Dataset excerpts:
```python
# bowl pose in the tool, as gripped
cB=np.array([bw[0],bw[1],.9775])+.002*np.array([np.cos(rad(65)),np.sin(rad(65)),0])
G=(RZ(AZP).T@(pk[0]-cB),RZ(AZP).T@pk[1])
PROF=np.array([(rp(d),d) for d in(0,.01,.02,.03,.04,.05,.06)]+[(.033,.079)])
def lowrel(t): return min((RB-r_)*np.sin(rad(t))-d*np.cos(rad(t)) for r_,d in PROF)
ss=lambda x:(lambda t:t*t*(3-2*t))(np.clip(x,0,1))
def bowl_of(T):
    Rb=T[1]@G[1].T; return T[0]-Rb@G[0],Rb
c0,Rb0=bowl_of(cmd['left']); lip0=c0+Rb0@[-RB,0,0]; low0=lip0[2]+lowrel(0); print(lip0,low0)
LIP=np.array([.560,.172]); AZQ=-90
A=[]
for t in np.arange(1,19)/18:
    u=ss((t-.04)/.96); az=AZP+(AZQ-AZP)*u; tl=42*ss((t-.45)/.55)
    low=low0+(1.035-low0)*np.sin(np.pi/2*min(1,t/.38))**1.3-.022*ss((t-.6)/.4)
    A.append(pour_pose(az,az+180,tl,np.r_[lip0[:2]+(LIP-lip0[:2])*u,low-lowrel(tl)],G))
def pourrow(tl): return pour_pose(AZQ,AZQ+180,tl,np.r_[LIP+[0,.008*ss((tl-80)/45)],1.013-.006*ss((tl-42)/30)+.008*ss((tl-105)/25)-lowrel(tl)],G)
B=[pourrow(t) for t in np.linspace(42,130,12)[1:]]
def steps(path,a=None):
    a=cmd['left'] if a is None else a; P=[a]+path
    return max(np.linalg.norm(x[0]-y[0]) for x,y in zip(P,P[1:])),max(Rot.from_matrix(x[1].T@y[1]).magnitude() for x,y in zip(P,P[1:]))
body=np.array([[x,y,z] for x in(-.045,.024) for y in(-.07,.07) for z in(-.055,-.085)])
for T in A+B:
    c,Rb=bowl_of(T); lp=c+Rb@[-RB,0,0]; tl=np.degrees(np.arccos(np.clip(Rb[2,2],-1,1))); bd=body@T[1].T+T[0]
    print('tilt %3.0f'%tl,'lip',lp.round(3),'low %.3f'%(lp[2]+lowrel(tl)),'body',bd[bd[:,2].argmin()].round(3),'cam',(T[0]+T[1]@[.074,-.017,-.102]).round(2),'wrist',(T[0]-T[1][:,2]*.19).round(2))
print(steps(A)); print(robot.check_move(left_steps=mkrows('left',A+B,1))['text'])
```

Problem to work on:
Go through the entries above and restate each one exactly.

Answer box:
```python
# bowl pose in the tool, as gripped
cB=np.array([bw[0],bw[1],.9775])+.002*np.array([np.cos(rad(65)),np.sin(rad(65)),0])
G=(RZ(AZP).T@(pk[0]-cB),RZ(AZP).T@pk[1])
PROF=np.array([(rp(d),d) for d in(0,.01,.02,.03,.04,.05,.06)]+[(.033,.079)])
def lowrel(t): return min((RB-r_)*np.sin(rad(t))-d*np.cos(rad(t)) for r_,d in PROF)
ss=lambda x:(lambda t:t*t*(3-2*t))(np.clip(x,0,1))
def bowl_of(T):
    Rb=T[1]@G[1].T; return T[0]-Rb@G[0],Rb
c0,Rb0=bowl_of(cmd['left']); lip0=c0+Rb0@[-RB,0,0]; low0=lip0[2]+lowrel(0); print(lip0,low0)
LIP=np.array([.560,.172]); AZQ=-90
A=[]
for t in np.arange(1,19)/18:
    u=ss((t-.04)/.96); az=AZP+(AZQ-AZP)*u; tl=42*ss((t-.45)/.55)
    low=low0+(1.035-low0)*np.sin(np.pi/2*min(1,t/.38))**1.3-.022*ss((t-.6)/.4)
    A.append(pour_pose(az,az+180,tl,np.r_[lip0[:2]+(LIP-lip0[:2])*u,low-lowrel(tl)],G))
def pourrow(tl): return pour_pose(AZQ,AZQ+180,tl,np.r_[LIP+[0,.008*ss((tl-80)/45)],1.013-.006*ss((tl-42)/30)+.008*ss((tl-105)/25)-lowrel(tl)],G)
B=[pourrow(t) for t in np.linspace(42,130,12)[1:]]
def steps(path,a=None):
    a=cmd['left'] if a is None else a; P=[a]+path
    return max(np.linalg.norm(x[0]-y[0]) for x,y in zip(P,P[1:])),max(Rot.from_matrix(x[1].T@y[1]).magnitude() for x,y in zip(P,P[1:]))
body=np.array([[x,y,z] for x in(-.045,.024) for y in(-.07,.07) for z in(-.055,-.085)])
for T in A+B:
    c,Rb=bowl_of(T); lp=c+Rb@[-RB,0,0]; tl=np.degrees(np.arccos(np.clip(Rb[2,2],-1,1))); bd=body@T[1].T+T[0]
    print('tilt %3.0f'%tl,'lip',lp.round(3),'low %.3f'%(lp[2]+lowrel(tl)),'body',bd[bd[:,2].argmin()].round(3),'cam',(T[0]+T[1]@[.074,-.017,-.102]).round(2),'wrist',(T[0]-T[1][:,2]*.19).round(2))
print(steps(A)); print(robot.check_move(left_steps=mkrows('left',A+B,1))['text'])
```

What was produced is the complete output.